45 See id. (citations omitted); see also Abbasi, 582 U.S. at 137 (“[I]f there is an alternative remedial structure present in a certain case, that alone may limit the power of the Judiciary to infer a new Bivens cause of action.”); Muniz, 149 F.4th at 265 (“At bottom, Muniz’s Bivens claim fails because an alternative remedy existed and was made available to him.”). 46 Oliva v. Nivar, 973 F.3d 438, 443-44 (5th Cir. 2020); see also Vega v. United States, 881 F.3d 1146, 1154 (9th Cir. 2018); Jones v. Bradley, No. 4:21-CV-00026, 2023 WL 2088430, at *3 (M.D. Pa. Feb. 17, 2023) (Brann, C.J.) (noting that alternative remedy provided by FTCA counsels against Bivens extension); Oliveras v. Basile, 440 F. Supp. 3d 365, 373 (S.D.N.Y. 2020) (collecting cases). 47 Oliva, 973 F.3d at 444 (citing Minneci v. Pollard, 565 U.S. 118, 129 (2012)); see also Xi v. Haugen, 68 F.4th 824, 837 (3d Cir. 2023) (noting that “an alternative remedy need not provide ‘complete relief’ or be as ‘effective as an individual damages remedy’ to foreclose Bivens relief” (quoting Egbert, 596 U.S. at 493, 498)). 48 See, e.g., Wilson v. United States, 79 F.4th 312, 315 (3d Cir. 2023) (discussing FTCA claim of medical malpractice under Pennsylvania law raised by detainee in federal detention center). B. Leave to Amend Generally, “in forma pauperis plaintiffs who file complaints subject to
dismissal under Rule 12(b)(6) should receive leave to amend unless amendment would be inequitable or futile.”49 Here, leave to amend will be denied as futile.50 Morgan seeks an extension of Bivens that is both judicially disfavored and
unwarranted under the circumstances. IV. CONCLUSION Based on the foregoing, the Court is constrained to dismiss with prejudice Morgan’s amended complaint pursuant to Federal Rule of Civil Procedure 12(b)(6)

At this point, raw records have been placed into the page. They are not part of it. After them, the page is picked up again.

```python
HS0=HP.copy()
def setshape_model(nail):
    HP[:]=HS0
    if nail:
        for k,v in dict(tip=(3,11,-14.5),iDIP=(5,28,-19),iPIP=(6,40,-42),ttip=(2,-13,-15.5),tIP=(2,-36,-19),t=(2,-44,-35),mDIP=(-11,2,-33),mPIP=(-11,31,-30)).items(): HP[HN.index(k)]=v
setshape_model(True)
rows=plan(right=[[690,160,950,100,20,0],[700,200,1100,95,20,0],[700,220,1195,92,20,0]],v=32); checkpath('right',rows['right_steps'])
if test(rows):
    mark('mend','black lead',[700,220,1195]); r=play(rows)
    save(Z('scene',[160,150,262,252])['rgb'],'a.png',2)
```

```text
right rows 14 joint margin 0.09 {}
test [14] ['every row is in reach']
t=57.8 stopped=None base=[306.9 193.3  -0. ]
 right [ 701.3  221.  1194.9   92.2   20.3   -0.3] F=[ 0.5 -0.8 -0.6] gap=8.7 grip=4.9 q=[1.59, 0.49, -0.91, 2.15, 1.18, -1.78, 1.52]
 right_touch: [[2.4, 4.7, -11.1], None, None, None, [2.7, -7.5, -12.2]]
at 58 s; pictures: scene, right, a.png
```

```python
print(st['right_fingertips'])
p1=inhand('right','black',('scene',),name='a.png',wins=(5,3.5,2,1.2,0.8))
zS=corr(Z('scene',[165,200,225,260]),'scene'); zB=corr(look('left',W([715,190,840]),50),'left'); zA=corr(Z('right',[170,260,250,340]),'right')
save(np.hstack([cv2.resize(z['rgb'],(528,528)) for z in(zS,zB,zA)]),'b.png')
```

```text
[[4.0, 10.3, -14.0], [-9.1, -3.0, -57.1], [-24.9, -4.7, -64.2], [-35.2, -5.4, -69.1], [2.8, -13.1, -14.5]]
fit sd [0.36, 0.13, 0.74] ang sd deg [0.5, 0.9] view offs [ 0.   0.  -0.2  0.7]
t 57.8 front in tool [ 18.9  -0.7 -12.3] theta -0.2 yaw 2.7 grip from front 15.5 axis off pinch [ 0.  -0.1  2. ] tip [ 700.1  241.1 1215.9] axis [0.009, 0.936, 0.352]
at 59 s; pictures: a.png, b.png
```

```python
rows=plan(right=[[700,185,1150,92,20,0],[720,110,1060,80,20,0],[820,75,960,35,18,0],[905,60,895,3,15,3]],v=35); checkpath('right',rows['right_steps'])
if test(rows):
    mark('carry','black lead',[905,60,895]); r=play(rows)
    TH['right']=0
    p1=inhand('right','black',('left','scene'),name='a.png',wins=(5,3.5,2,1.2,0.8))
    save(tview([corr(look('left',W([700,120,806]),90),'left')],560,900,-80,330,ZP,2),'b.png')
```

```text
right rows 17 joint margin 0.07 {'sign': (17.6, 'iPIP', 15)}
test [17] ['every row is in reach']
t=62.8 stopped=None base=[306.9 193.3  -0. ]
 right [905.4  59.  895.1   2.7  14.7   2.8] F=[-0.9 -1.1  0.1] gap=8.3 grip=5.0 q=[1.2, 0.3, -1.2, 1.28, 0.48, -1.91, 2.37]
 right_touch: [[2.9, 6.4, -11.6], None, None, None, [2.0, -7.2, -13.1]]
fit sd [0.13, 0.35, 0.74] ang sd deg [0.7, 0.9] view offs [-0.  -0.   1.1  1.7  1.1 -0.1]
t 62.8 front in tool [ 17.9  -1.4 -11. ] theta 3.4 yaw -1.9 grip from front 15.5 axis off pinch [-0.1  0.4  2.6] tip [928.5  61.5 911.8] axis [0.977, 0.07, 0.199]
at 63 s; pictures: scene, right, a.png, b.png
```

because he fails to state a claim upon which relief may be granted. An appropriate Order follows.
BY THE COURT:
s/ Matthew W. Brann Matthew W. Brann Chief United States District Judge
49 Grayson v. Mayview State Hosp., 293 F.3d 103, 114 (3d Cir. 2002). 50 See Shane v. Fauver, 213 F.3d 113, 115 (3d Cir. 2000) (“‘Futility’ means that the complaint, as amended, would fail to state a claim upon which relief could be granted.” (citation omitted)); Centifanti v. Nix, 865 F.2d 1422, 1431 (3d Cir. 1989) (“[T]he district court may properly deny leave to amend where the amendment would not withstand a motion to dismiss.”).